Et pour finir (mais on y passerait une semaine), cette anecdote contée par Viktor Dedaj et que je rapporte de mémoire (il rectifiera si je la dénature) : Il parle avec un journaliste de TF1 qui l’assure de sa parfaite liberté. Voyons, dit Viktor, prenons un exemple : Vous êtes en direct devant le parlement cubain. Pouvez-vous dire : Je me trouve devant le parlement du régime communiste cubain ? Bien sûr, dit l’homme libre de chez Bouygue. Parfait. Maintenant, vous êtes devant la Maison Blanche. Pouvez-vous dire : Je me trouve devant la présidence du régime capitaliste états-unien ? Ah, mais non !
Et pourquoi, s’étonne Viktor, faussement candide mais intérieurement satanique ? Ben, ça n’est pas la même chose.
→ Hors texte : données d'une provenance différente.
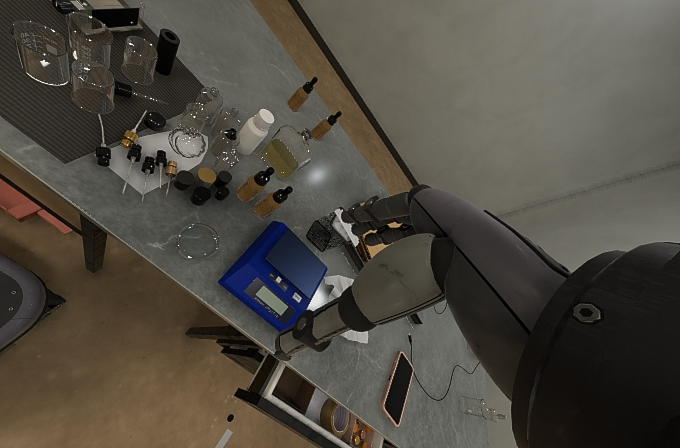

Ha ! Ha ! (car il vaut mieux finir sur un éclat de rire que sur un ulcère possible à l’estomac).
Maxime VIVAS
Notes :
(1) Forquès, journaliste intouchable car impartial et professionnel, devrait s’abstenir de retweeter (comme ci-dessous) un fake d’Aphatie qui ampute le début et la fin d’une phrase de Mélenchon pour lui imputer la violence contre les journalistes, alors que l’auteur appelait au contraire au sang-froid.
« Jean-Wilfrid Forquès a retweeté
jean-michel aphatie Compte certifié @jmaphatie 26 nov.
La haine des médias est juste et saine, a dit le penseur. Voilà le résultat. « Gilets jaunes » : la violence contre des journalistes « prend une ampleur inédite » — via @lemondefr »
(2) A ce jour, cinq journalistes de CNews et BFMTV ont porté plainte pour « violences aggravées », « menaces de mort », « tentative d’agression en réunion », samedi et dimanche. Mentir sur les luttes, frapper au portefeuille les sans-le-sou et espérer un bon accueil dans la rue, n’est-ce pas trop demander ?
Ici, et dans tout ce que je viens d’écrire, c’est moi qui défends les journalistes, qui cherche à les protéger. Contre leurs patrons et contre eux-mêmes.